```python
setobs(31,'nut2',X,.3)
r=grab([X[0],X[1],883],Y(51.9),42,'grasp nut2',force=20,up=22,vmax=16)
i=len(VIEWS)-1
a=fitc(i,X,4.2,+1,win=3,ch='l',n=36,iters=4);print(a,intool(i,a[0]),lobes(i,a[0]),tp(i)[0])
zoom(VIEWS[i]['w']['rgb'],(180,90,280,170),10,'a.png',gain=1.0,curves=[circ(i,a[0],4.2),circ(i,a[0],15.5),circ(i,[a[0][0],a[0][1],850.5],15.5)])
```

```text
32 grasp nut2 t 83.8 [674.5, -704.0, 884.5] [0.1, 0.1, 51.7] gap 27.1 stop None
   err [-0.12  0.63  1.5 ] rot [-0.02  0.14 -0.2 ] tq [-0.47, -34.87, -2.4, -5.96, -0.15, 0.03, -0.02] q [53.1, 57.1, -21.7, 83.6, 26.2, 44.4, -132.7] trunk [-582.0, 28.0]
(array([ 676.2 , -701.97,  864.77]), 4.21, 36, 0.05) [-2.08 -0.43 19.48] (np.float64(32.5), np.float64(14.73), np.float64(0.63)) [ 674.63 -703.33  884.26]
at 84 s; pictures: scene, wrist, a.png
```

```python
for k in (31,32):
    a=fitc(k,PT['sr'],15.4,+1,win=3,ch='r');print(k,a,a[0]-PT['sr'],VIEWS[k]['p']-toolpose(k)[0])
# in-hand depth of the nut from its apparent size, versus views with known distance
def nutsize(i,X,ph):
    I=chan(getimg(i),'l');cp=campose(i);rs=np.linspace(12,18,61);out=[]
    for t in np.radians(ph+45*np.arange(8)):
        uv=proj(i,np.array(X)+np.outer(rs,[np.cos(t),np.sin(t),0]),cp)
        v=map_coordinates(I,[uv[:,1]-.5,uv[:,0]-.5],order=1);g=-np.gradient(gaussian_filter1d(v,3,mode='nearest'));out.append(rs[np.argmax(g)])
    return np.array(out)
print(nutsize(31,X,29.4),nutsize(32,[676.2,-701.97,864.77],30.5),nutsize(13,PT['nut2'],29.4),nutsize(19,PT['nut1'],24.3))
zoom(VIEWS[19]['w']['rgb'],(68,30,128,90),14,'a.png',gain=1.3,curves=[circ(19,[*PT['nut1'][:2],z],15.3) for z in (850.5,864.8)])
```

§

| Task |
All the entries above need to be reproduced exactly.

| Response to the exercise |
```python
setobs(31,'nut2',X,.3)
r=grab([X[0],X[1],883],Y(51.9),42,'grasp nut2',force=20,up=22,vmax=16)
i=len(VIEWS)-1
a=fitc(i,X,4.2,+1,win=3,ch='l',n=36,iters=4);print(a,intool(i,a[0]),lobes(i,a[0]),tp(i)[0])
zoom(VIEWS[i]['w']['rgb'],(180,90,280,170),10,'a.png',gain=1.0,curves=[circ(i,a[0],4.2),circ(i,a[0],15.5),circ(i,[a[0][0],a[0][1],850.5],15.5)])
```

```text
32 grasp nut2 t 83.8 [674.5, -704.0, 884.5] [0.1, 0.1, 51.7] gap 27.1 stop None
   err [-0.12  0.63  1.5 ] rot [-0.02  0.14 -0.2 ] tq [-0.47, -34.87, -2.4, -5.96, -0.15, 0.03, -0.02] q [53.1, 57.1, -21.7, 83.6, 26.2, 44.4, -132.7] trunk [-582.0, 28.0]
(array([ 676.2 , -701.97,  864.77]), 4.21, 36, 0.05) [-2.08 -0.43 19.48] (np.float64(32.5), np.float64(14.73), np.float64(0.63)) [ 674.63 -703.33  884.26]
at 84 s; pictures: scene, wrist, a.png
```

```python
for k in (31,32):
    a=fitc(k,PT['sr'],15.4,+1,win=3,ch='r');print(k,a,a[0]-PT['sr'],VIEWS[k]['p']-toolpose(k)[0])
# in-hand depth of the nut from its apparent size, versus views with known distance
def nutsize(i,X,ph):
    I=chan(getimg(i),'l');cp=campose(i);rs=np.linspace(12,18,61);out=[]
    for t in np.radians(ph+45*np.arange(8)):
        uv=proj(i,np.array(X)+np.outer(rs,[np.cos(t),np.sin(t),0]),cp)
        v=map_coordinates(I,[uv[:,1]-.5,uv[:,0]-.5],order=1);g=-np.gradient(gaussian_filter1d(v,3,mode='nearest'));out.append(rs[np.argmax(g)])
    return np.array(out)
print(nutsize(31,X,29.4),nutsize(32,[676.2,-701.97,864.77],30.5),nutsize(13,PT['nut2'],29.4),nutsize(19,PT['nut1'],24.3))
zoom(VIEWS[19]['w']['rgb'],(68,30,128,90),14,'a.png',gain=1.3,curves=[circ(19,[*PT['nut1'][:2],z],15.3) for z in (850.5,864.8)])
```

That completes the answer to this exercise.